CHARLESTON -- A family rights group wants to stop a same-sex couple from adopting a child they have kept in foster care since birth.
The state Supreme Court of Appeals is scheduled to hear the case March 11. It has been appealed from Fayette County Circuit Court.
The Family Policy Council of West Virginia filed an amicus curiae Jan. 20 that argues abused and neglected children should be placed "on a par with natural children."
The newborn baby girl's drug-addicted mother was found to be unfit in neglect and abuse proceedings in late 2007. The baby was placed under the care of the Department of Health and Human Resources, which put her in the foster care of Kathryn Kutil and Cheryl Hess.
A hearing Oct. 8, 2008, found the birth mother was still unfit.
An adoption plan forwarded by the DHHR suggested both Kutil and Hess, as an unmarried cohabiting couple, would be preferred as adoptive parents.
That is contrary to state code, which allows for adoption by a married couple or a single person, according to a brief submitted by Thomas K. Fast, an attorney representing the child in this litigation.
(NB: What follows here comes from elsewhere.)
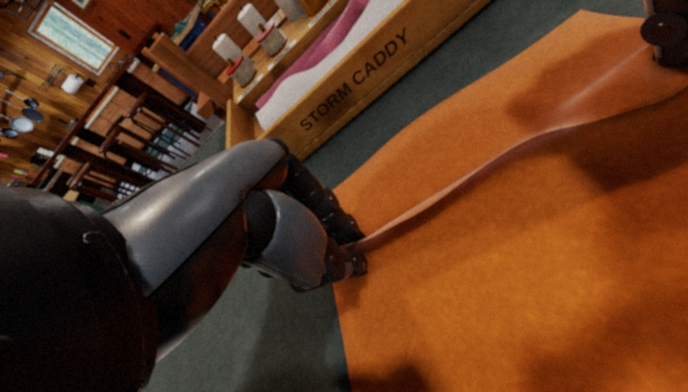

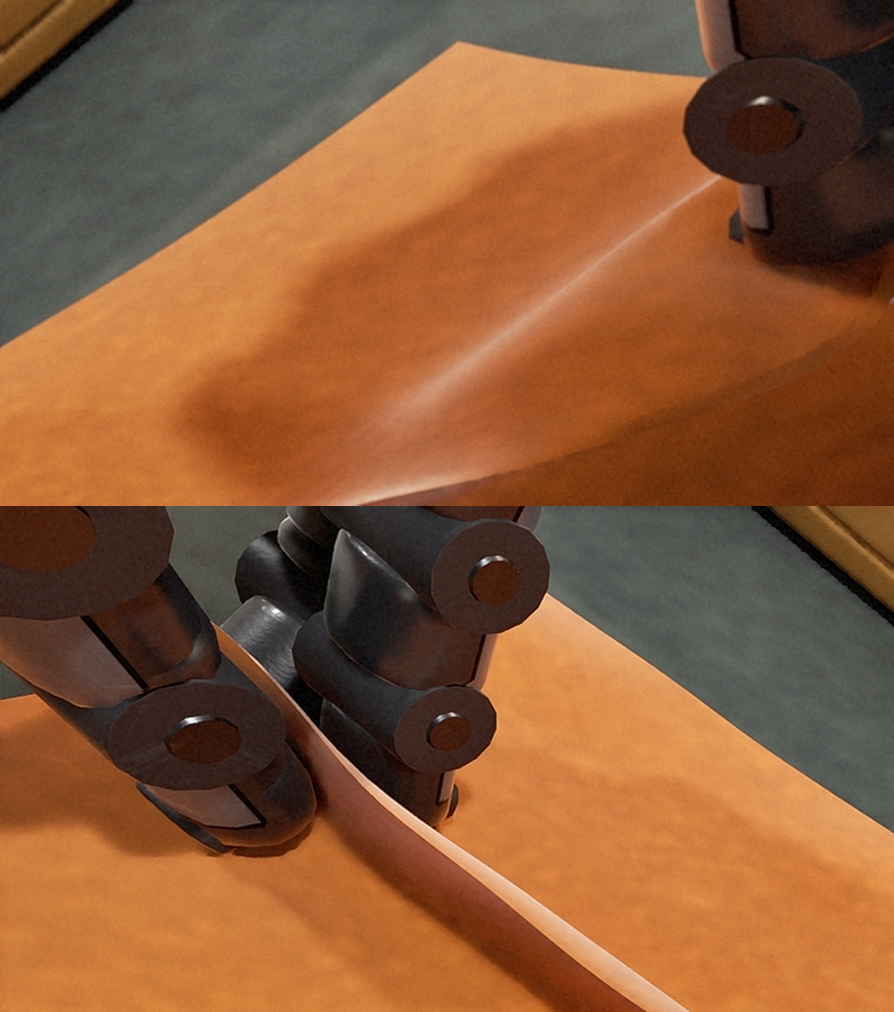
Kutil and Hess are challenging Fayette County Circuit Court Judge Paul M. Blake Jr.'s decision that there were too many children in their home and that unmarried couples may not adopt children under West Virginia law.
The home included seven children, one over the limit for a foster home, according to the defendant's brief.
"There's no legitimate reason to invent exceptions to this law," said Alliance Defense Fund senior legal counsel Brian Raum. That group works in tandum with the Family Policy Council on legal and public policy issues.
The Family Policy Council advocates public policy that continues the tradition of married mother-father adoption.
According to Jeremiah Dys, president and general counsel for the group, the group agrees with both sides' experts that the "ideal situation is to put the child in a home with a mom and a dad."
The nonprofit Family Policy Council is part of a network of 40 similar, unaffiliated family rights groups nationwide. The statewide group was founded as the West Virginia Values Coalition in 2005, and has operated under its new name for about a year.